Passage (William James, *The Will to Believe*, 1896, Section I): "Let us give the name of *hypothesis* to anything that may be proposed to our belief; and just as the electricians speak of live and dead wires, let us speak of any hypothesis as either *live* or *dead*. A live hypothesis is one which appeals as a real possibility to him to whom it is proposed. If I ask you to believe in the Mahdi, the notion makes no electric connection with your nature — it refuses to scintillate with any credibility at all. As an hypothesis it is completely dead. To an Arab, however (even if he be not one of the Mahdi's followers), the hypothesis is among the mind's possibilities: it is alive. This shows that deadness and liveness in an hypothesis are not intrinsic properties, but relations to the individual thinker. They are measured by his willingness to act. Next, let us call the decision between two hypotheses an *option*. Options may be of several kinds. They may be — 1, *living* or *dead*; 2, *forced* or *avoidable*; 3, *momentous* or *trivial*; and for our purposes we may call an option a *genuine* option when it is of the forced, living, and momentous kind. " The reference to the Mahdi serves primarily to:
Aintroduce a religious doctrine that James will later argue must be accepted on faith.
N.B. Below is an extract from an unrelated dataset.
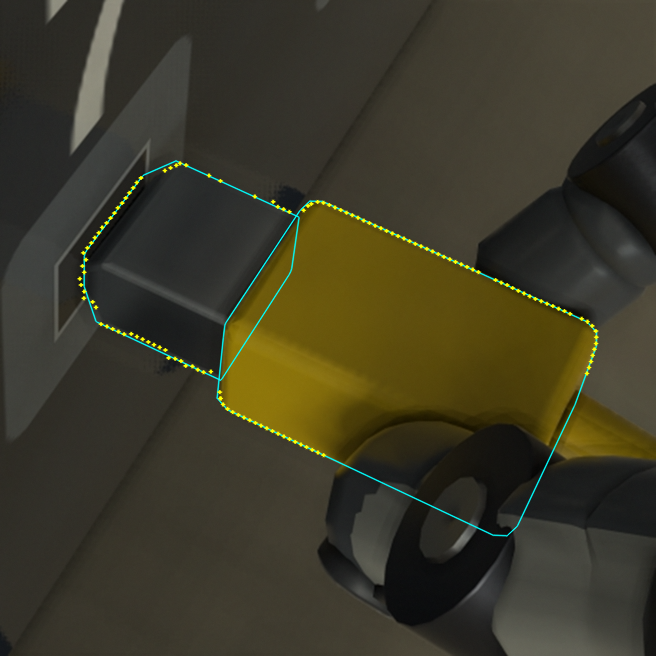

Bprovide a concrete case that illustrates how the same hypothesis can be live for one audience and dead for another.
Cdismiss Islamic theology as making no contact with reason.
Dshow that all religious hypotheses are dead to the modern intellectual.
Answer & Solution
Correct answer: B. provide a concrete case that illustrates how the same hypothesis can be live for one audience and dead for another.
James pairs two readings of the *same* hypothesis: dead to his (American academic) audience, alive to an Arab thinker. The example is a *contrast device* — its job is to make the relativity of liveness vivid. James says immediately afterward: "This shows that deadness and liveness in an hypothesis are not intrinsic properties, but relations to the individual thinker."
- **A** is wrong because the Mahdi is not advanced as a doctrine to accept; it is named only to test the *concept of liveness*.
- **C** misreads James's tone; his "no electric connection with your nature" describes the *audience's* relation to the hypothesis, not a verdict on Islamic theology.
- **D** overgeneralises — the passage does not claim all religious hypotheses are dead to moderns.